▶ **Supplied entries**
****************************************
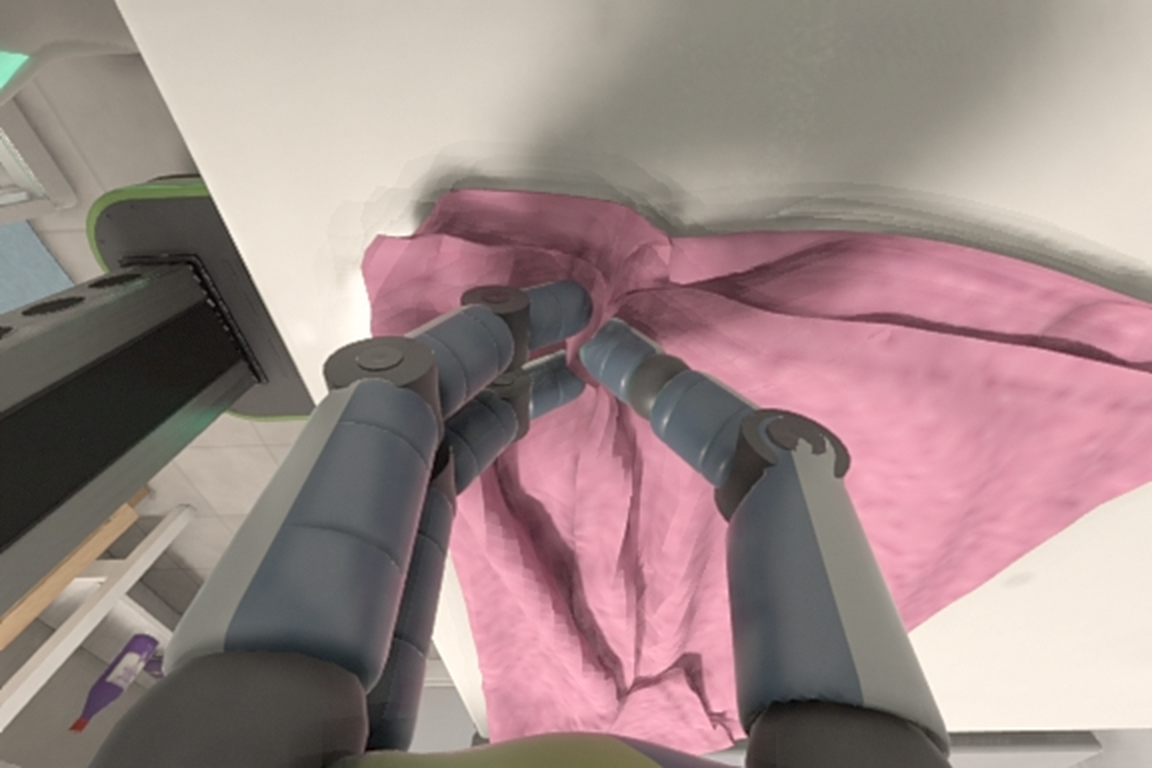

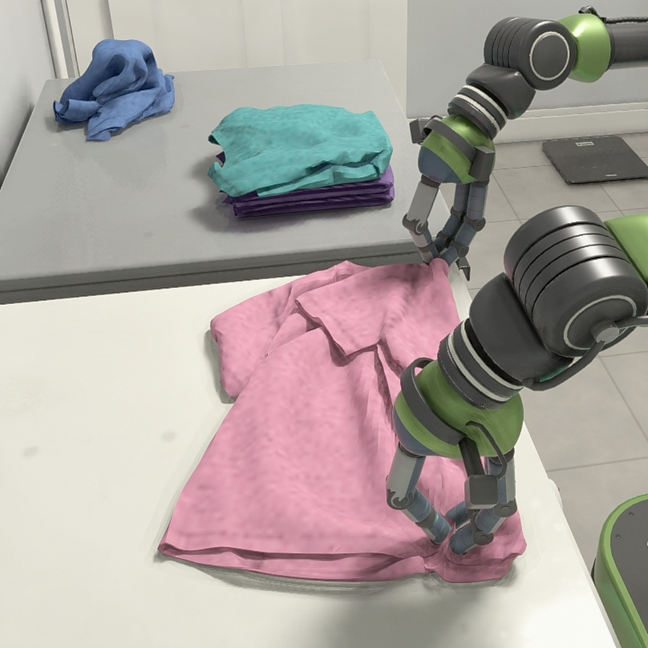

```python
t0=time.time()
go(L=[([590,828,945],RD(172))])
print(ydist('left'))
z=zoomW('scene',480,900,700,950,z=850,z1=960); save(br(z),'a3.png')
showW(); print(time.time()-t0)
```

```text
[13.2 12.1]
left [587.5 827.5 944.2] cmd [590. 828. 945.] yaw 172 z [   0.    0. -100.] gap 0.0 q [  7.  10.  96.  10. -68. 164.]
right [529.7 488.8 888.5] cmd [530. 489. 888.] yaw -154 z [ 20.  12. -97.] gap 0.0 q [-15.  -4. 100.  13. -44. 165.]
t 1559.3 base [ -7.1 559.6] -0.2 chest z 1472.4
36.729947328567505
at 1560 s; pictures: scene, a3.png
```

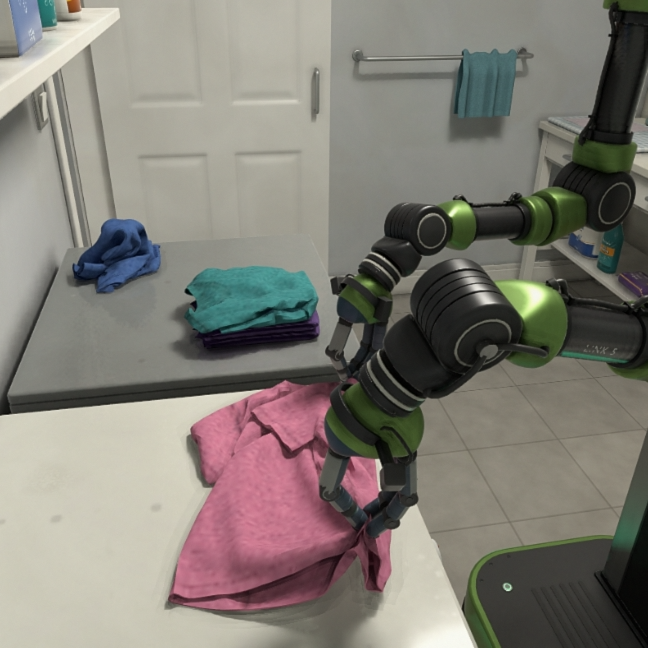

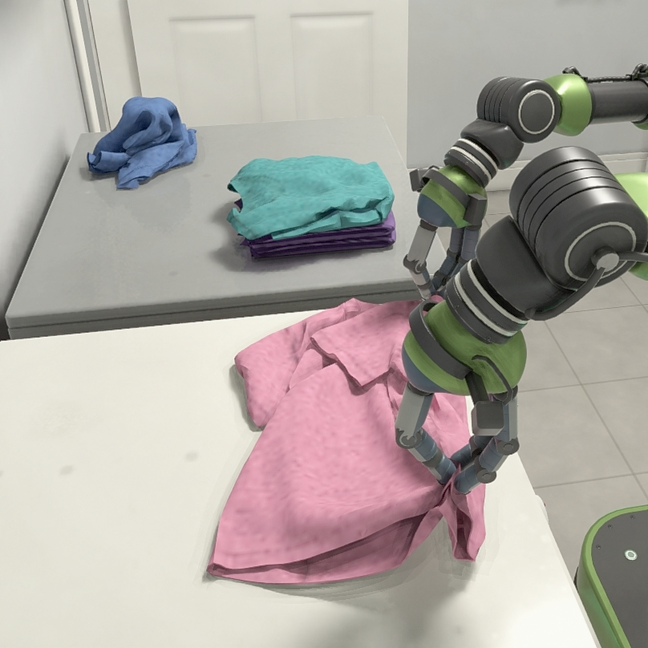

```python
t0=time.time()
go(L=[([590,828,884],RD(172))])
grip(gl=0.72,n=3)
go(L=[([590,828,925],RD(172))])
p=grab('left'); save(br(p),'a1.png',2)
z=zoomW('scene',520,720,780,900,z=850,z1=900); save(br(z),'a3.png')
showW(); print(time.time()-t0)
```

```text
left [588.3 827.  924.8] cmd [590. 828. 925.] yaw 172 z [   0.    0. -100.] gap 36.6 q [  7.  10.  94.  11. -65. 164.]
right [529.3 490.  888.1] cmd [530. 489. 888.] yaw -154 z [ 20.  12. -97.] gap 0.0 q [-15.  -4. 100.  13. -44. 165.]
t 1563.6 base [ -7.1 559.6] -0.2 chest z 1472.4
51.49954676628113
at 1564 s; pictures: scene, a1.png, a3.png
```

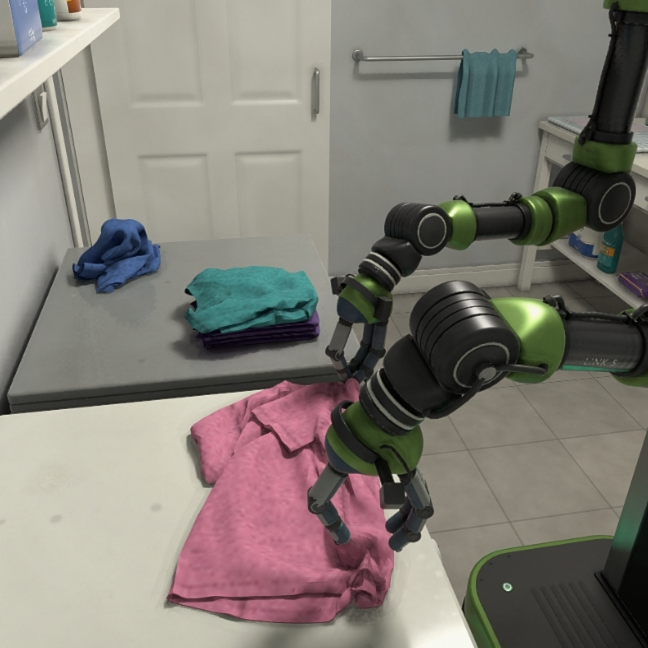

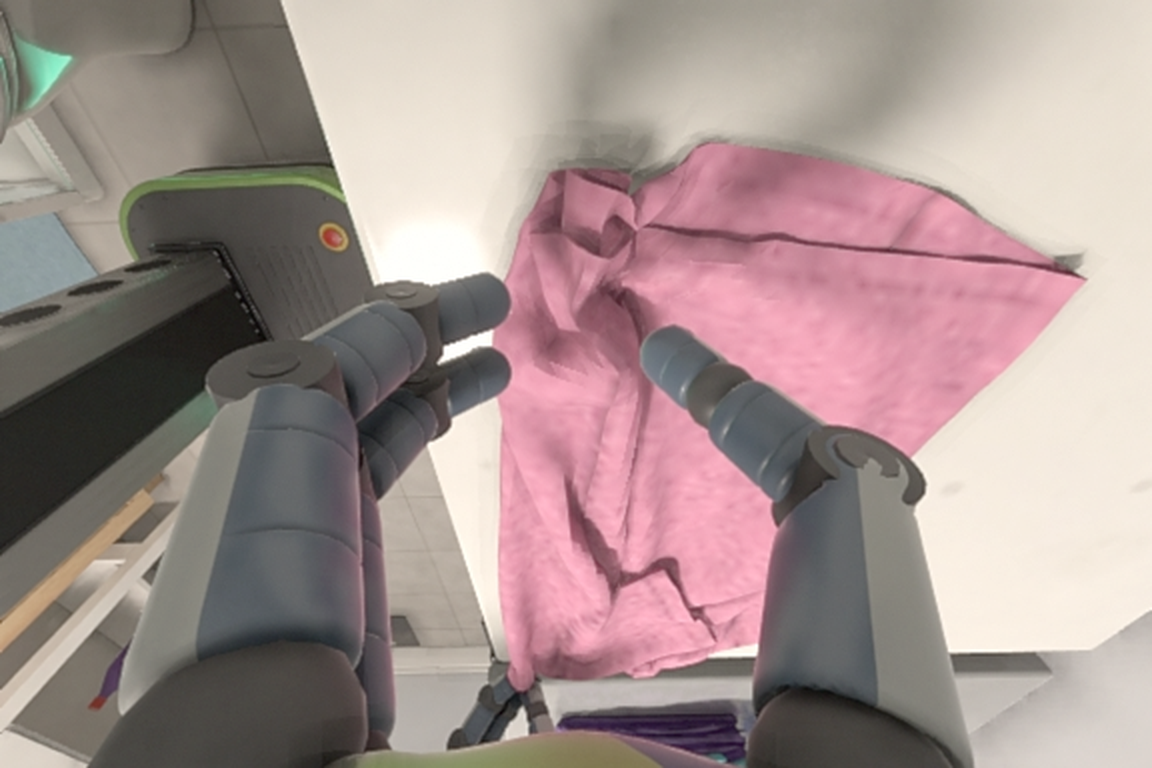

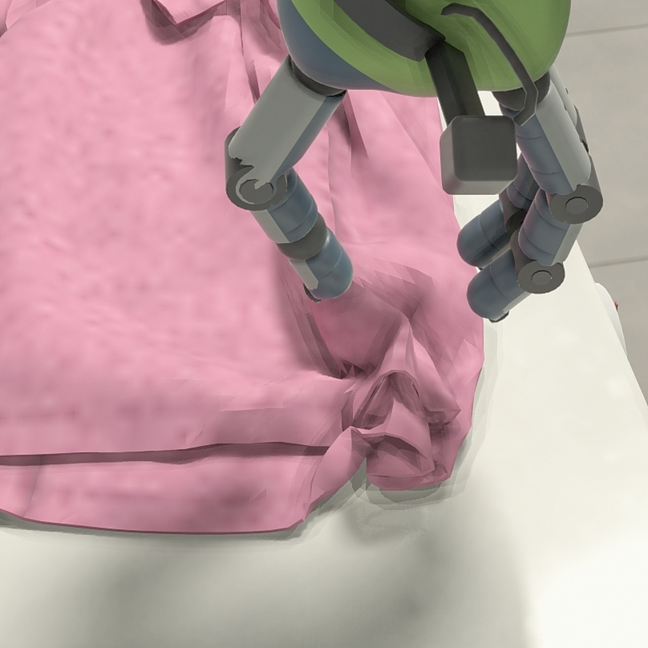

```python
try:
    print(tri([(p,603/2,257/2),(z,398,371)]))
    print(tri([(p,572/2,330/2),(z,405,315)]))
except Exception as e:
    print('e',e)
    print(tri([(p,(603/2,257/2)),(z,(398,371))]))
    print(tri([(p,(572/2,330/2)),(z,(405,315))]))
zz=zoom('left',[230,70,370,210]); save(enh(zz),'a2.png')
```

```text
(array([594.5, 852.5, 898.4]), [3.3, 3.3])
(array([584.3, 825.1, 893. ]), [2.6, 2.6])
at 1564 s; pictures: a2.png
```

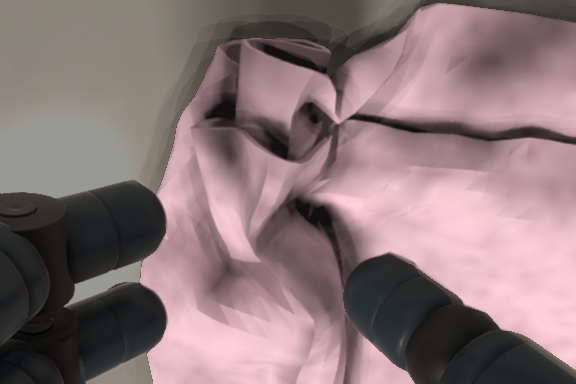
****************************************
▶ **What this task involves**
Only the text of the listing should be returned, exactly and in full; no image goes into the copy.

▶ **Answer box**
```python
t0=time.time()
go(L=[([590,828,945],RD(172))])
print(ydist('left'))
z=zoomW('scene',480,900,700,950,z=850,z1=960); save(br(z),'a3.png')
showW(); print(time.time()-t0)
```

```text
[13.2 12.1]
left [587.5 827.5 944.2] cmd [590. 828. 945.] yaw 172 z [   0.    0. -100.] gap 0.0 q [  7.  10.  96.  10. -68. 164.]
right [529.7 488.8 888.5] cmd [530. 489. 888.] yaw -154 z [ 20.  12. -97.] gap 0.0 q [-15.  -4. 100.  13. -44. 165.]
t 1559.3 base [ -7.1 559.6] -0.2 chest z 1472.4
36.729947328567505
at 1560 s; pictures: scene, a3.png
```



```python
t0=time.time()
go(L=[([590,828,884],RD(172))])
grip(gl=0.72,n=3)
go(L=[([590,828,925],RD(172))])
p=grab('left'); save(br(p),'a1.png',2)
z=zoomW('scene',520,720,780,900,z=850,z1=900); save(br(z),'a3.png')
showW(); print(time.time()-t0)
```

```text
left [588.3 827.  924.8] cmd [590. 828. 925.] yaw 172 z [   0.    0. -100.] gap 36.6 q [  7.  10.  94.  11. -65. 164.]
right [529.3 490.  888.1] cmd [530. 489. 888.] yaw -154 z [ 20.  12. -97.] gap 0.0 q [-15.  -4. 100.  13. -44. 165.]
t 1563.6 base [ -7.1 559.6] -0.2 chest z 1472.4
51.49954676628113
at 1564 s; pictures: scene, a1.png, a3.png
```




```python
try:
    print(tri([(p,603/2,257/2),(z,398,371)]))
    print(tri([(p,572/2,330/2),(z,405,315)]))
except Exception as e:
    print('e',e)
    print(tri([(p,(603/2,257/2)),(z,(398,371))]))
    print(tri([(p,(572/2,330/2)),(z,(405,315))]))
zz=zoom('left',[230,70,370,210]); save(enh(zz),'a2.png')
```

```text
(array([594.5, 852.5, 898.4]), [3.3, 3.3])
(array([584.3, 825.1, 893. ]), [2.6, 2.6])
at 1564 s; pictures: a2.png
```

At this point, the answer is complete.